Aku menoleh ke samping, dimana sesosok makhluk besar berbulu putih masih terperangkap di alam mimpi. Aku terkekeh pelan melihatnya. Perlahan, aku membungkuk dan mengelus kepala besarnya, "Hei, pemalas. Ayo bangun!"

Makhluk besar yang tidak lain adalah sahabatku itu bangun dan mengibaskan bulu-bulunya. Lalu ia menggonggong dan menggoyang-goyangkan ekornya. Aku kembali mengelus kepalanya sambil memamerkan deretan gigiku.

"Seperti orang bodoh saja," sebuah suara tertangkap oleh indra pendengarku.

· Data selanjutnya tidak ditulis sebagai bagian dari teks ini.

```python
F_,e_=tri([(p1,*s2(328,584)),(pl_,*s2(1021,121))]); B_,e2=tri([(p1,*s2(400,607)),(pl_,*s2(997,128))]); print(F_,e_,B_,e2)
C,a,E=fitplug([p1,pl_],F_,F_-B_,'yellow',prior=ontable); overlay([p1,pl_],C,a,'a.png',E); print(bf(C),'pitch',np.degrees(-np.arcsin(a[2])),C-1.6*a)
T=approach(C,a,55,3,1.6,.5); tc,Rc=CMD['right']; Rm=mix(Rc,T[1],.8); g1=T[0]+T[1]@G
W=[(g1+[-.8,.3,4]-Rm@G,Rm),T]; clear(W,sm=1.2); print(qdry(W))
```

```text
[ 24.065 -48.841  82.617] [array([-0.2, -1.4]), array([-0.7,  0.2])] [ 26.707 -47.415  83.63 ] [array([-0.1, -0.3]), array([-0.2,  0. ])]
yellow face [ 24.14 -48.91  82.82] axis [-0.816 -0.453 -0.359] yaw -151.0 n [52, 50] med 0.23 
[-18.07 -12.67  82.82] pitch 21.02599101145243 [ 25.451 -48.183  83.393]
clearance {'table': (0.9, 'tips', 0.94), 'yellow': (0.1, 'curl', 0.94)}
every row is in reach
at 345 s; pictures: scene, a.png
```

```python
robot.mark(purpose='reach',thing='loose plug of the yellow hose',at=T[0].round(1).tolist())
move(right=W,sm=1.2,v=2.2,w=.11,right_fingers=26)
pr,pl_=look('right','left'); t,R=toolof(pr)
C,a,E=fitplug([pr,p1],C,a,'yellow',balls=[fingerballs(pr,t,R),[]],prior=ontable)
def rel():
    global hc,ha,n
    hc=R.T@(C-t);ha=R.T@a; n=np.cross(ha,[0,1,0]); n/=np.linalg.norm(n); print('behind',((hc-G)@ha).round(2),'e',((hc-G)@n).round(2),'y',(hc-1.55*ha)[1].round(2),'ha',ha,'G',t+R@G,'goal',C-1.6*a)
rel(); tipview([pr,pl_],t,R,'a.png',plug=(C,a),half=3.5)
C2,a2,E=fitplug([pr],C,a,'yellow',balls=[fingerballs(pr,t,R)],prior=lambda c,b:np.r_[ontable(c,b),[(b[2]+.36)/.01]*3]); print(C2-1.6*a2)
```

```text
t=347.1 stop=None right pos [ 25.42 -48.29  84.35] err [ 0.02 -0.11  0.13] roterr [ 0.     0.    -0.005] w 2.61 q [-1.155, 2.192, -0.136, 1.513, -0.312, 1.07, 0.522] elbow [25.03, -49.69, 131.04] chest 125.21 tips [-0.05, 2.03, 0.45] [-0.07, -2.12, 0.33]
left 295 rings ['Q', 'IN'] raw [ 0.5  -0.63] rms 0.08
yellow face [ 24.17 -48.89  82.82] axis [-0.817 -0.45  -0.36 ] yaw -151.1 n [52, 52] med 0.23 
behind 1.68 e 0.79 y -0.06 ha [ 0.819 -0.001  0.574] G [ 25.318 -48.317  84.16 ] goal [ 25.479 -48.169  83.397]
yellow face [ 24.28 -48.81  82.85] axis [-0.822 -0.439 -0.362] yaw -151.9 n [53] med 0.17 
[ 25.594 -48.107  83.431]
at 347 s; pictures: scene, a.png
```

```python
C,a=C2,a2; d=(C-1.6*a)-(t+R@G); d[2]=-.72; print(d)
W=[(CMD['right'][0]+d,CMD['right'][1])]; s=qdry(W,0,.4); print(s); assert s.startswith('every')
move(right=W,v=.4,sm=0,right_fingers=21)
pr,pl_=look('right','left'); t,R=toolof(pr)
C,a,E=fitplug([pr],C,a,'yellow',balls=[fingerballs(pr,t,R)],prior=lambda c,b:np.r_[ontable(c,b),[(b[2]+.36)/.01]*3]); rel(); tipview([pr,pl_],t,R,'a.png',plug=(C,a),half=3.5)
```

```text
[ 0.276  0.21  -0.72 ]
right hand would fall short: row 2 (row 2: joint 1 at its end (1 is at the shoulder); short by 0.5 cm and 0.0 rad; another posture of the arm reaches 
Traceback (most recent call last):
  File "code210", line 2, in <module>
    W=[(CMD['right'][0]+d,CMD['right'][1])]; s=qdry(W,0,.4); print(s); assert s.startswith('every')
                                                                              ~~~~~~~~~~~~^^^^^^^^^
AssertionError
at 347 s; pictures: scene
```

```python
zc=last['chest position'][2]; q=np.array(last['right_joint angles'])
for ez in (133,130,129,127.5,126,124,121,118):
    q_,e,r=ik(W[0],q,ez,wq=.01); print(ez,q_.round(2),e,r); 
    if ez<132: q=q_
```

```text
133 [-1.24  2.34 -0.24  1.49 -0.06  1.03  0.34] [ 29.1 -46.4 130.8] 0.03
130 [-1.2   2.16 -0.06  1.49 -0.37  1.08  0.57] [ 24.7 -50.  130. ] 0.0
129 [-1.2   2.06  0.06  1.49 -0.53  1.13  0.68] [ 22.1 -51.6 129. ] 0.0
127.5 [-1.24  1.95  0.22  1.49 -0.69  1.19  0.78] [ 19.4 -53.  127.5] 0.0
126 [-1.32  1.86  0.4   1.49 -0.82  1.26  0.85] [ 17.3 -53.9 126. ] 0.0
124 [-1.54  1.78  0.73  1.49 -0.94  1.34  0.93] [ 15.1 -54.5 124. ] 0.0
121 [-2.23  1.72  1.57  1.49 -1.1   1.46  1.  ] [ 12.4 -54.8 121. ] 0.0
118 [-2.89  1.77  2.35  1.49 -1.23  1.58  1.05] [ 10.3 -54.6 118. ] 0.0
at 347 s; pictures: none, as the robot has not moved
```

Aku menoleh kearah sumber suara dan melihat seorang gadis berambut pirang panjang tengah berdiri di dekat sungai sambil menggenggam setangkai bunga berwarna violet.

Ah, gadis itu, Yamanaka Ino. Aku hanya memandangnya sambil menaikkan sebelah alisku. Aku tidak tahu apa masalahnya, tapi jelas terlihat bahwa ia tidak menyukaiku. Ino pernah menuduhku mencuri uang miliknya beberapa bulan lalu. Beberapa warga desa sempat menyeretku menemui Hokage kelima, namun mereka tidak menemukan bukti. Jadi aku dibebaskan.

Aku mengalihkan pandanganku̶mengabaikan sang gadis, "Akamaru! Ayo kita lomba lari sampai rumah!" aku berseru pada sahabatku sebelum kemudian berlari. Disusul oleh gonggongan Akamaru yang berlari mengikutiku.

-SW-

"Aku pulang! Ha! Lihat. kan? Ternyata aku lebih cepat darimu, Akamaru!" aku membuka pintu rumahku dengan tubuh berkeringat. Begitu pula Akamaru. Kami memutuskan untuk berlomba mengitari kota supaya saat sampai rumah, langit sudah berwarna jingga. Dan kedatangan kami disambut oleh lemparan handuk kakakku, Hana. Ia tersenyum kepadaku seraya berujar, "Bersihkan dirimu dulu, Kiba. Ajak Akamaru juga, ya."

"Baik, kak," aku menggunakan handuk yang diberikan Hana untuk mengelap keringat yang mengalir di pelipisku. Aku pun segera membuka sepatuku dan berjalan dengan santai ke kamar mandi.

Selesai mandi, dengan hanya mengenakan celana pendek dan handuk yang masih menggantung di leherku, aku berjalan ke dapur dan membuka pintu kulkas. Aku mengambil sekotak susu dan meminumnya. Minum susu dingin setelah berendam adalah kebiasaanku.

"Kiba, pakai dulu bajumu baru berkeliaran," tegur Hana yang datang membawa beberapa bungkus plastik berisi bahan makanan. Aku pun mengangguk dan bergerak menuju kamarku sambil membawa sekotak susu yang belum habis.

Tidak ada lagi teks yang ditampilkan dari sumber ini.